We arrive in Baybay, Leyte at 4:30 a.m. We were in high spirits. Judge P checked our gear at Jimbo's place, told Ross to leave behind the plywood he brought with him. "You're not bringing that," he echoed what he said to me in our Manunggal trek. He had visions of Atty. Ross Brillantes carrying this plywood to put up a sign "I was here" in this trek. Ross thought it would make a good sleeping mat.

After ensuring that we brought the right provisions and that these were securely packed in plastic, the judge gave the signal for us to leave. We crammed our backpacks and our bodies into a puny multi-cab for the 10-minute ride to the campus of the Visayas State College of Agriculture (VISCA) situated at the foot of Mt. Pangasugan. Judge took the time to buy plant hybrids and fruit tree seedlings at the school nursery, while Jimbo went to contact our guide. The rest had their breakfast of fish in clear soup at a more leisurely pace in one of VISCA's many eateries. At the kitchen, the teenage cook was already preparing our packed lunch, fried fish. 

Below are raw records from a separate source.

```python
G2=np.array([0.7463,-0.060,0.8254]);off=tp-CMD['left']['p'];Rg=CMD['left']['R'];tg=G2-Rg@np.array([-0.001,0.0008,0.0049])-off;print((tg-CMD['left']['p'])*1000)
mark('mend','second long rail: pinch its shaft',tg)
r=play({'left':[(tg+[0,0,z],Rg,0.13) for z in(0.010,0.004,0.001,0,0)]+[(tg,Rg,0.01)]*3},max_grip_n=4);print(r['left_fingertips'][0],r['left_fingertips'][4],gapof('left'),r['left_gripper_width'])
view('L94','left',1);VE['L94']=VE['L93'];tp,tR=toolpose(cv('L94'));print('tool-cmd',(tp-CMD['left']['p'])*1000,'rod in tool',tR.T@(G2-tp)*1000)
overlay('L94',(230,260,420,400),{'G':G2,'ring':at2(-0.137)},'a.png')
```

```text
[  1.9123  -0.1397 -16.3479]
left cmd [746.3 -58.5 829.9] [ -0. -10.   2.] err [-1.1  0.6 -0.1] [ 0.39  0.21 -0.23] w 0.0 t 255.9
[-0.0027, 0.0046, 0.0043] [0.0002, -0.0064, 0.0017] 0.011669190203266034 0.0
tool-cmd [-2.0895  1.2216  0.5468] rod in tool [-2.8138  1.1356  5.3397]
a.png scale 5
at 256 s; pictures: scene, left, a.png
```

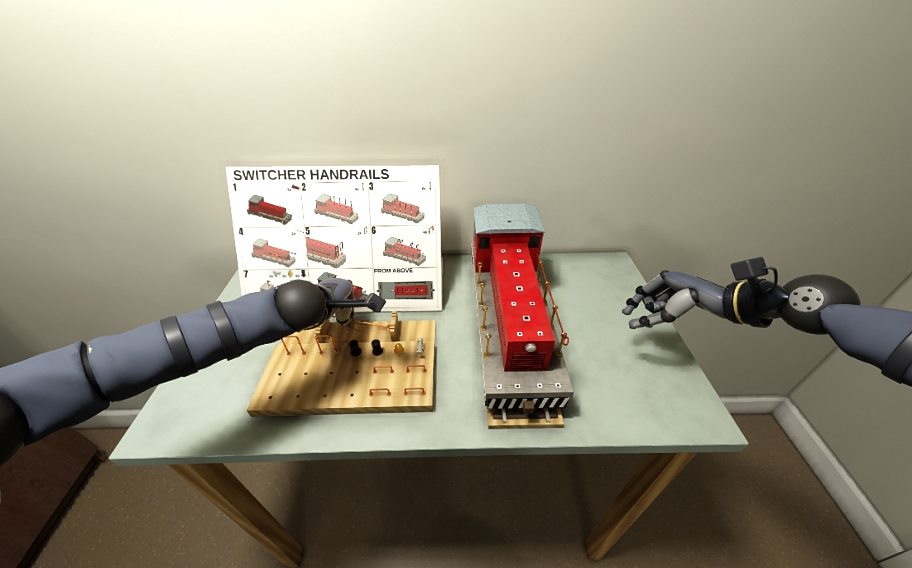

From VISCA it was another short ride to Barangay Marcos. Our guide was a chain-smoking 67-year old farmer who goes around barefoot. He is subbing for his son who was indisposed, guiding a group of 40 researchers and teachers from VISCA on a cross-country trek in Mt. Pangasugan. His two grandchildren, 16-year old Tata and 15-year old Rachel begged their Lolo (grandpa) Erning to let them join. Looks like Tata is going to be the next in this three generations of mountain guides in the family. 

And off we go. We were in high spirits. We took a trail from Lolo Erning's house and headed off to the mountains in the interior, past coconut and banana trees as the sweetest scent of an unknown flower embraced us with its welcome fragrance. Around the bend of a stream this sweet smell was replaced by a more earthly one of carabaos! A family of the farmer's best friend -- there's papa carabao, mama carabao, baby carabao, yaya carabao and their cousins ...

Continued on next page ...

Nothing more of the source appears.